If money is tight, renters insurance can sound like a luxury. But what if you knew that the average cost of a policy is less than $200 a year, which breaks down to about $12-15/month?* For most people, that’s an expense worth stretching to cover, especially when considering everything a policy can cover and how expensive it could be to not be covered.
It’s also important to know that landlord insurance doesn't extend to cover personal possessions of renters. In other words, if your neighbor starts a fire that damages your possessions and you don’t have renters insurance, don’t expect your landlord to pony up and replace your singed clothing or toasted couch.
*Average rates run a little higher in Mississippi, Louisiana, Alabama, Oklahoma, and Texas.
What It Covers
A renters insurance policy usually includes four types of coverage:
The first one that comes to mind for most people is personal property protection. This coverage replaces (or pays cash for the value of) your personal belongings in case of a covered loss. This can include furniture, clothing, electronics, appliances you own, jewelry, etc.

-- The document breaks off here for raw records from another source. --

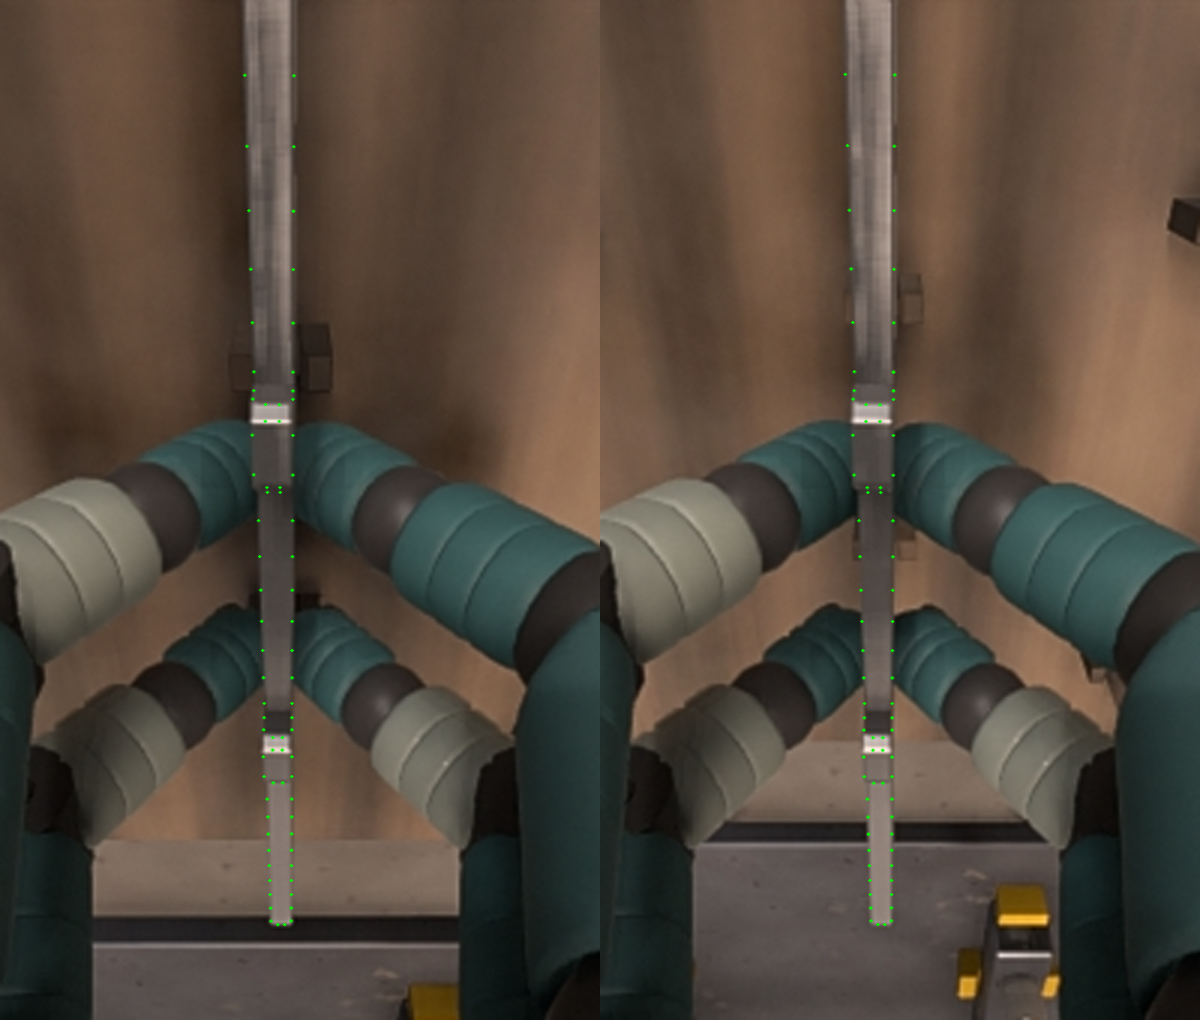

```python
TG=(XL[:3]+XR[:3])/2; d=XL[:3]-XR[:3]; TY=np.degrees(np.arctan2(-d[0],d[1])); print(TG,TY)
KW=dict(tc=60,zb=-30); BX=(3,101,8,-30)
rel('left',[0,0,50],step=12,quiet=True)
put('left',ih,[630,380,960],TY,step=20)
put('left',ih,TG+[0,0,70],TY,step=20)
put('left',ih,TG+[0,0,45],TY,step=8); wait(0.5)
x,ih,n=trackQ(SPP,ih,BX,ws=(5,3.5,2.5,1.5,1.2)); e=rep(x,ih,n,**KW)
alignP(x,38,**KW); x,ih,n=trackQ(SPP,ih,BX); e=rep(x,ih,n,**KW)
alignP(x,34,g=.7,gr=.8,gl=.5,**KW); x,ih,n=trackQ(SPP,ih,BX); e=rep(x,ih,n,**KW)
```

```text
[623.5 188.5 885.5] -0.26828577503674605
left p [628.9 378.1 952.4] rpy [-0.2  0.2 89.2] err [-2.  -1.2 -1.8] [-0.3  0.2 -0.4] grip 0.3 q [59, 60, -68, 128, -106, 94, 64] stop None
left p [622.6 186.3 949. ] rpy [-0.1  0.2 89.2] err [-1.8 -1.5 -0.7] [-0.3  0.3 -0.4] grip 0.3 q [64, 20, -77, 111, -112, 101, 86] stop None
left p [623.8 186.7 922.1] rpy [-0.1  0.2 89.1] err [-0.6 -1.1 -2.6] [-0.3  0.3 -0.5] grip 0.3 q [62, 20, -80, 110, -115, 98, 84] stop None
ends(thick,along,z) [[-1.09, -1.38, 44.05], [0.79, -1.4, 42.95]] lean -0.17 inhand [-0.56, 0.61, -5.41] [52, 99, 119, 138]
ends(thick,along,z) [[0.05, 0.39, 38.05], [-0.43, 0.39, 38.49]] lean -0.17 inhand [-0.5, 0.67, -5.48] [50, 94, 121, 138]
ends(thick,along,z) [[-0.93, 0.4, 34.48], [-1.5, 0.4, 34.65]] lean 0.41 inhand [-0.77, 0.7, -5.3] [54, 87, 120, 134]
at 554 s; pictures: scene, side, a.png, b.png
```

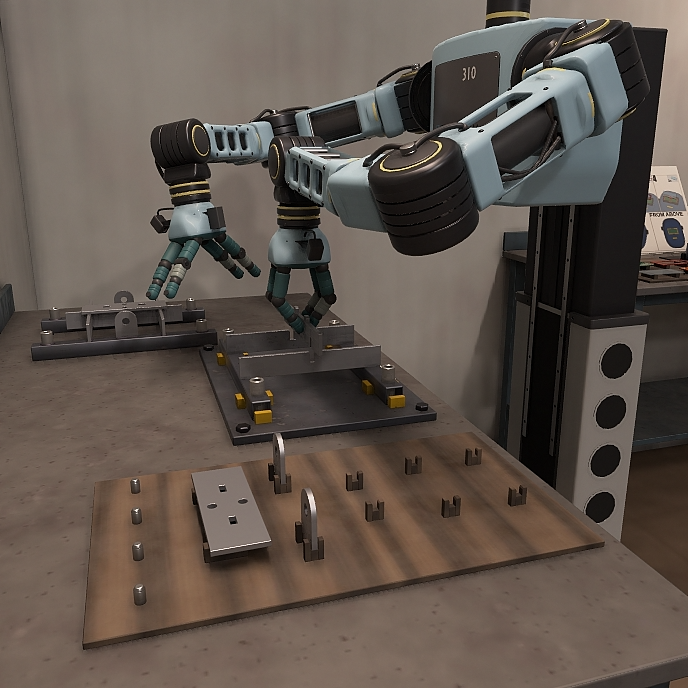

Liability protection pays out if someone is injured in your home and files a lawsuit. That ‘someone’ could be a friend, a roommate, a friend of a roommate, or a family member.
Increased living expenses covers the reasonable costs of staying somewhere else after a covered loss (fire, hurricane, etc.) makes your home uninhabitable.
Guest medical protection can help pay medical expenses for someone injured at your home.
In some cases, renters insurance can also protect your possessions if they’re stolen from your car or a hotel room, or if your bike is stolen. The liability coverage can also extend to include injuries inflicted by your pet. Say your usually lovable cat decides to drag its claws across your cousin, your policy could cover the cost of the injured person’s medical bills.
What It Doesn’t
Unless you purchase an additional rider (an extension of the policy to cover specific situations) for a higher monthly premium, renters insurance won’t pay for damage from flooding, war, nuclear hazard, neglect of property, intentional destruction of property, or governmental seizure of property.
What to Look For
There are two parts of a policy you should pay close attention to: the covered losses/perils and the policy’s limit.
Covered perils simply outlines under what conditions the insurance company will pay for damage caused to your home or possessions. Perils include fire or lightning; windstorm or hail; explosions; riot or civil commotion; damage caused by aircraft or vehicles; smoke; vandalism or malicious mischief; theft; volcanic eruption; falling objects; weight of ice, snow or sleet; and many issues related to damage from HVAC systems, plumbing systems, fire sprinklers, and appliances.
A policy's limit is the maximum amount of money the insurance company will pay for a covered loss. For example, if your computer is worth more money than the limit on your policy and it’s stolen from your home, you’ll have to pay the difference between what the policy pays out and what a replacement computer would cost. While considering a policy’s limit, also see how they plan to replace lost personal possessions. A policy that offers replacement cost coverage will pay for you to purchase a new item of the same kind. A policy that offers actual cash value will pay you the amount of money you could expect to receive if you sold the item at its pre-damage condition and age
Roommates
A caution about roommates and renters insurance. It can be a great cost-cutting measure to live with roommates to save on rent and utility bills. You can add a roommate to your policy, but that’s a risky move. Any claims that roommate makes on the policy may affect your premiums and will be reflected on your Comprehensive Loss Underwriting Exchange (C.L.U.E.) report.
Insurance companies contribute client claim histories to this C.L.U.E. database, from which the report is generated. If you were to apply for an insurance policy from a different company in the future, they could see if you’ve made multiple and similar claims in the past. This might mean they will charge you higher monthly premiums. It can be risky to allow someone else an influence over this report, which could affect your financial future.